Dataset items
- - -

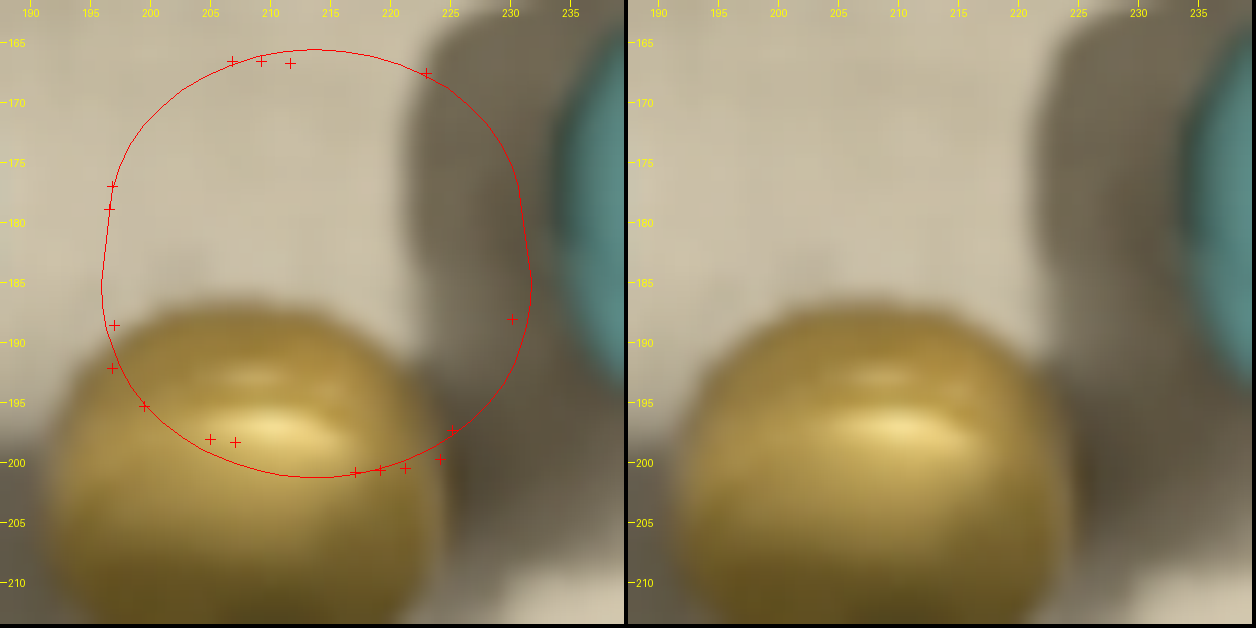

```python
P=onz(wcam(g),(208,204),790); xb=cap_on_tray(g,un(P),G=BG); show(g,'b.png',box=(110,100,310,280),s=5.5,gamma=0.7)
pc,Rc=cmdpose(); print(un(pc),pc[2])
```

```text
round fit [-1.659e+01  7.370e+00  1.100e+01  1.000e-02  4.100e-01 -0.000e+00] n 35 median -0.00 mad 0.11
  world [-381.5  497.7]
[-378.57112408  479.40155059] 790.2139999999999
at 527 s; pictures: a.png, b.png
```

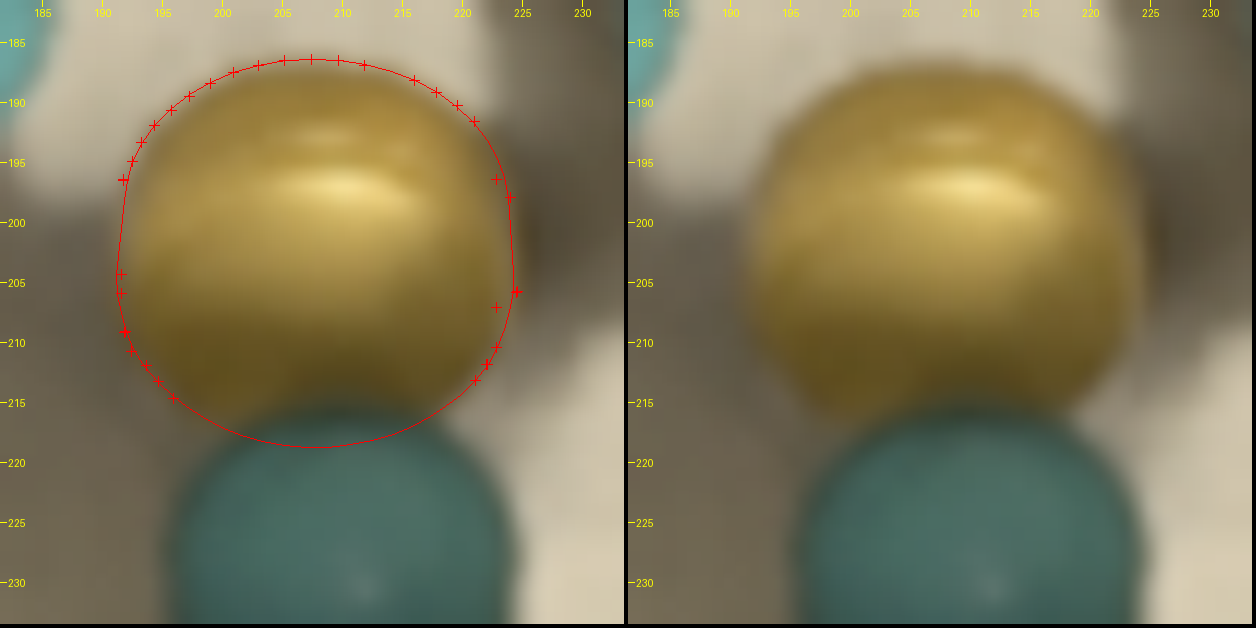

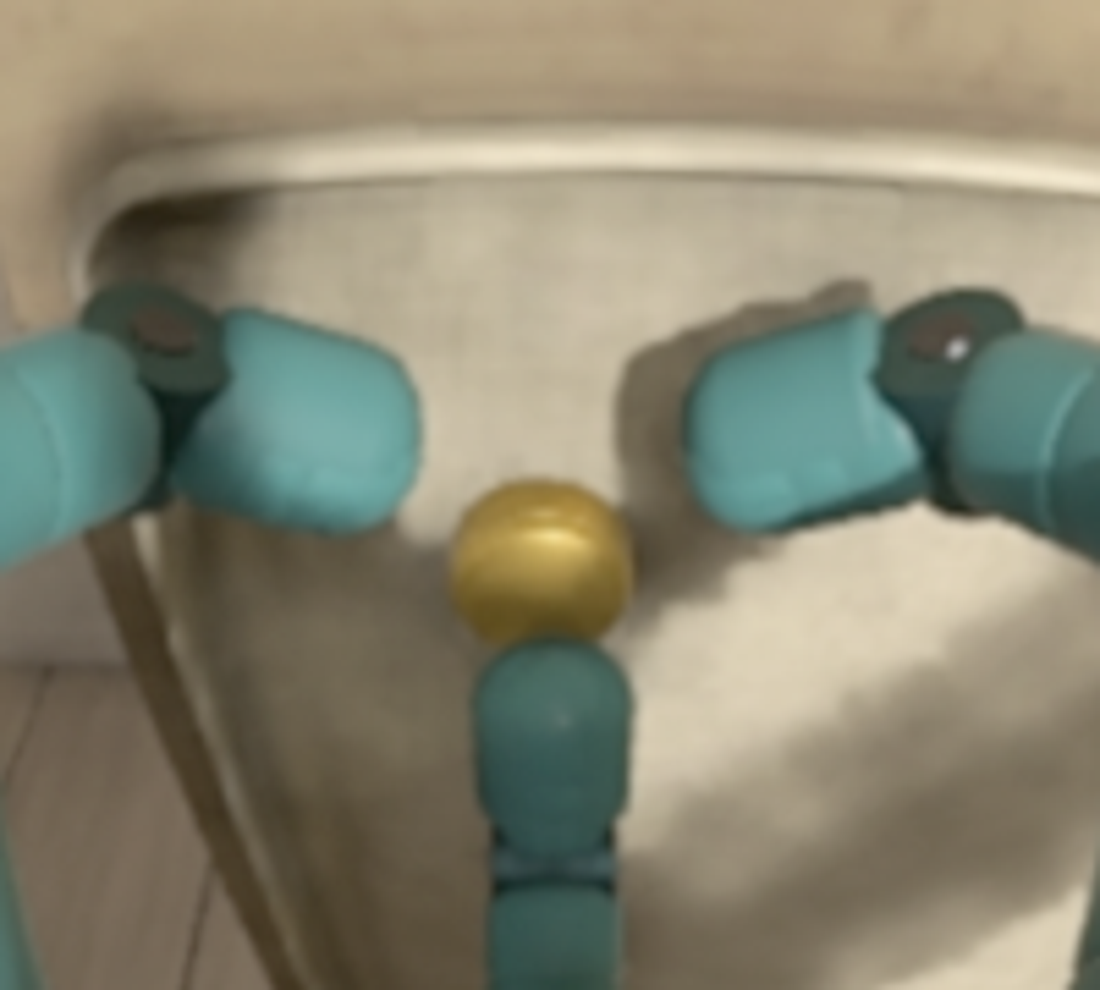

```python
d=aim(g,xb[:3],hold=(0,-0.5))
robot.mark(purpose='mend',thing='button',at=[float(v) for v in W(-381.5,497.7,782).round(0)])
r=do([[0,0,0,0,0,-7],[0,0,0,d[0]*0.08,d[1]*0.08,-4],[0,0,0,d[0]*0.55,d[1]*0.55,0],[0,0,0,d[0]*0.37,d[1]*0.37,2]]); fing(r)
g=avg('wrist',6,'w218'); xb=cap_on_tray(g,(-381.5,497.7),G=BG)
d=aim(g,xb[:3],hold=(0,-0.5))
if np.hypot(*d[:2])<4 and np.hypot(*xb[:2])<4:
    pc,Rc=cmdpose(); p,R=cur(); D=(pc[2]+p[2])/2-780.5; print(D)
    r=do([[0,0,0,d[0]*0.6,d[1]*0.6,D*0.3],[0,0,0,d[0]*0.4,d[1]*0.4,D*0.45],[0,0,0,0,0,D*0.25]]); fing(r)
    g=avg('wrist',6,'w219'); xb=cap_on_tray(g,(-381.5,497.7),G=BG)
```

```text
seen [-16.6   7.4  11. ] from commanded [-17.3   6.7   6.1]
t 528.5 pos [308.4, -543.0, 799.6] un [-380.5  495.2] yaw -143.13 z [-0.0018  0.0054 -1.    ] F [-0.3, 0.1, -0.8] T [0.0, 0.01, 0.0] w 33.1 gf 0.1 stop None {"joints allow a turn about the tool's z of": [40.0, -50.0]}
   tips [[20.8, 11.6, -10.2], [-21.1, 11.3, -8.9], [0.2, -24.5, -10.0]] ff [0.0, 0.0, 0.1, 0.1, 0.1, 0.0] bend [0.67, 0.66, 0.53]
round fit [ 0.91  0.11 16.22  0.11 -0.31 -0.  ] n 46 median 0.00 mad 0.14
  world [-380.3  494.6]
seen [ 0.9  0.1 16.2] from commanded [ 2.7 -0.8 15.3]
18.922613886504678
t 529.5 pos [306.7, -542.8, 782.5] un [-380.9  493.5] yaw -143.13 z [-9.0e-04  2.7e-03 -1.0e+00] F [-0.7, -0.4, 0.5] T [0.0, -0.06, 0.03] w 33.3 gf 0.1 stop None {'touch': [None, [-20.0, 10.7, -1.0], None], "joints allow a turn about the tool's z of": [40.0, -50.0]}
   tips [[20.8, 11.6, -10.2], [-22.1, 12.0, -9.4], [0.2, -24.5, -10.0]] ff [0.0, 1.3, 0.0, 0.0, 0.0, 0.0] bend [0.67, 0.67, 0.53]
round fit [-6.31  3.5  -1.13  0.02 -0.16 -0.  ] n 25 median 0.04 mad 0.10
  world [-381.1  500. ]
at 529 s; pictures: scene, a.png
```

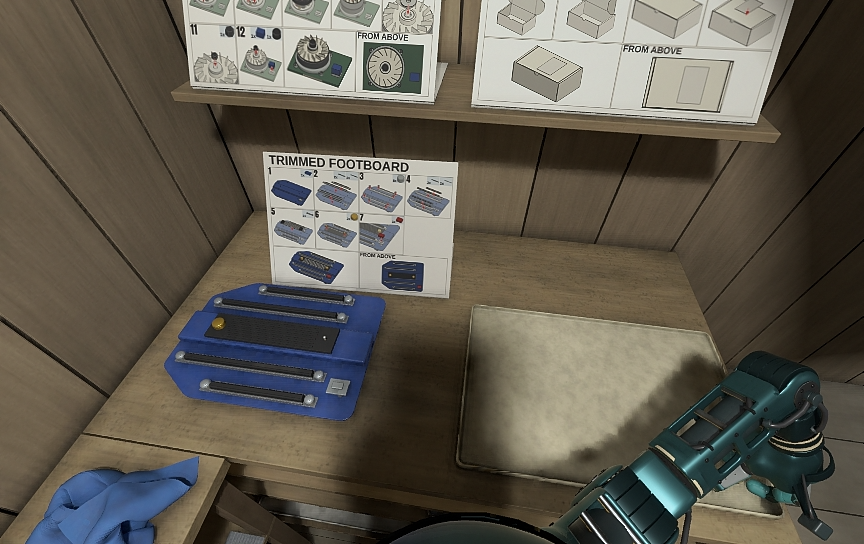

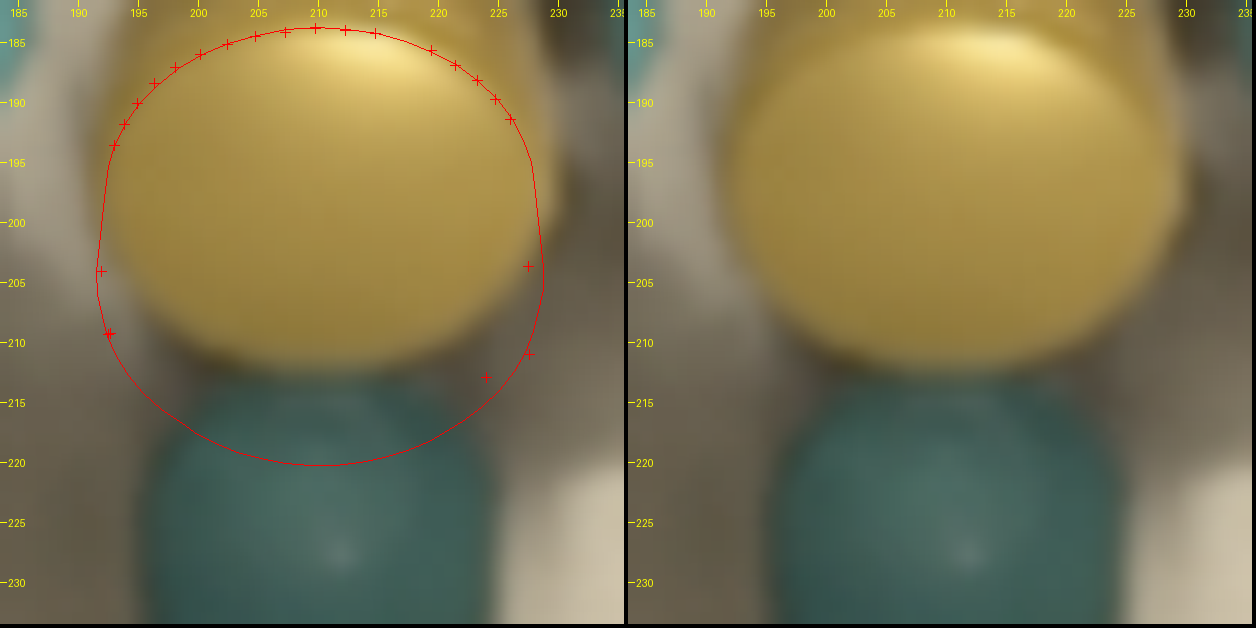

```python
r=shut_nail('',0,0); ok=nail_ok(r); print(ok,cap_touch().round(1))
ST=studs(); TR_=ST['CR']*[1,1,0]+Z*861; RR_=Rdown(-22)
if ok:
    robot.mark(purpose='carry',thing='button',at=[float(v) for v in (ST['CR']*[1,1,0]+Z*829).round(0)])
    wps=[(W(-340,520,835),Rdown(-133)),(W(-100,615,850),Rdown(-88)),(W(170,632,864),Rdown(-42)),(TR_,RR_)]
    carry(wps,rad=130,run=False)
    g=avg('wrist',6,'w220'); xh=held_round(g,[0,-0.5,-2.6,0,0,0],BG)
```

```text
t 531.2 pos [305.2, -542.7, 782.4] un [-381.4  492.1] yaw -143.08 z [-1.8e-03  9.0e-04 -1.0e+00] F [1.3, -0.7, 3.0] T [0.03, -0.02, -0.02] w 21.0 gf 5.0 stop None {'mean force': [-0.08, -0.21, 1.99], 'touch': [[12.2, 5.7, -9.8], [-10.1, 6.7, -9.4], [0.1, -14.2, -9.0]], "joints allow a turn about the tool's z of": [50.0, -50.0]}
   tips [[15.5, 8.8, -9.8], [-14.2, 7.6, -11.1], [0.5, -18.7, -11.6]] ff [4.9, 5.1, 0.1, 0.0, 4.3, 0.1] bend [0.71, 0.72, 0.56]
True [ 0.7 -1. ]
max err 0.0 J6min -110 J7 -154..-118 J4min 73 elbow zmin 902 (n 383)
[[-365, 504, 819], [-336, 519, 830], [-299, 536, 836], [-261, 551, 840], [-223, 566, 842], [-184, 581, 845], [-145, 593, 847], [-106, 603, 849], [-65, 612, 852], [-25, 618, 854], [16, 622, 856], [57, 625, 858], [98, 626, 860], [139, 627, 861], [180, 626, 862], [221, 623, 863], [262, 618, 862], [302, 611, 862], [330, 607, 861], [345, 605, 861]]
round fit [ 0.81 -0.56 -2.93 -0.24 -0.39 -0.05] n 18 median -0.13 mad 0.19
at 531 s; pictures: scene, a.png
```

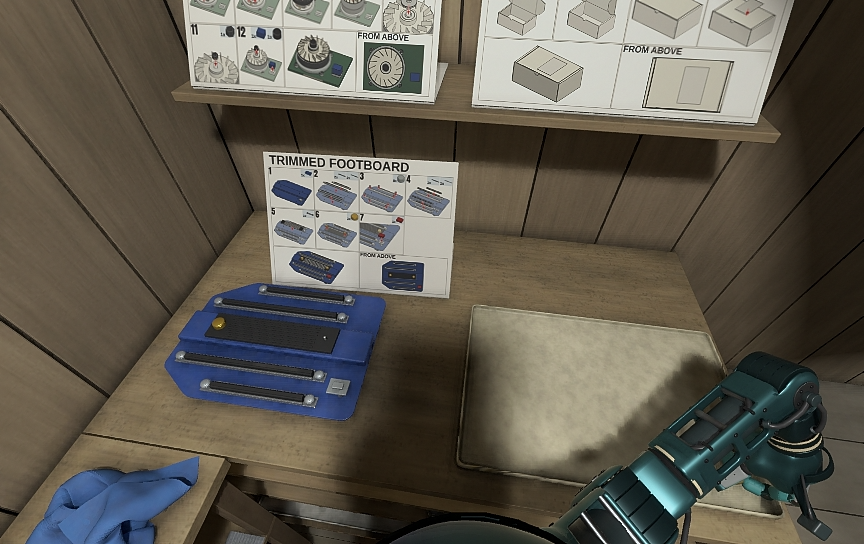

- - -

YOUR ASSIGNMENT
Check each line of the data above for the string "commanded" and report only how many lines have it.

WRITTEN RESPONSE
2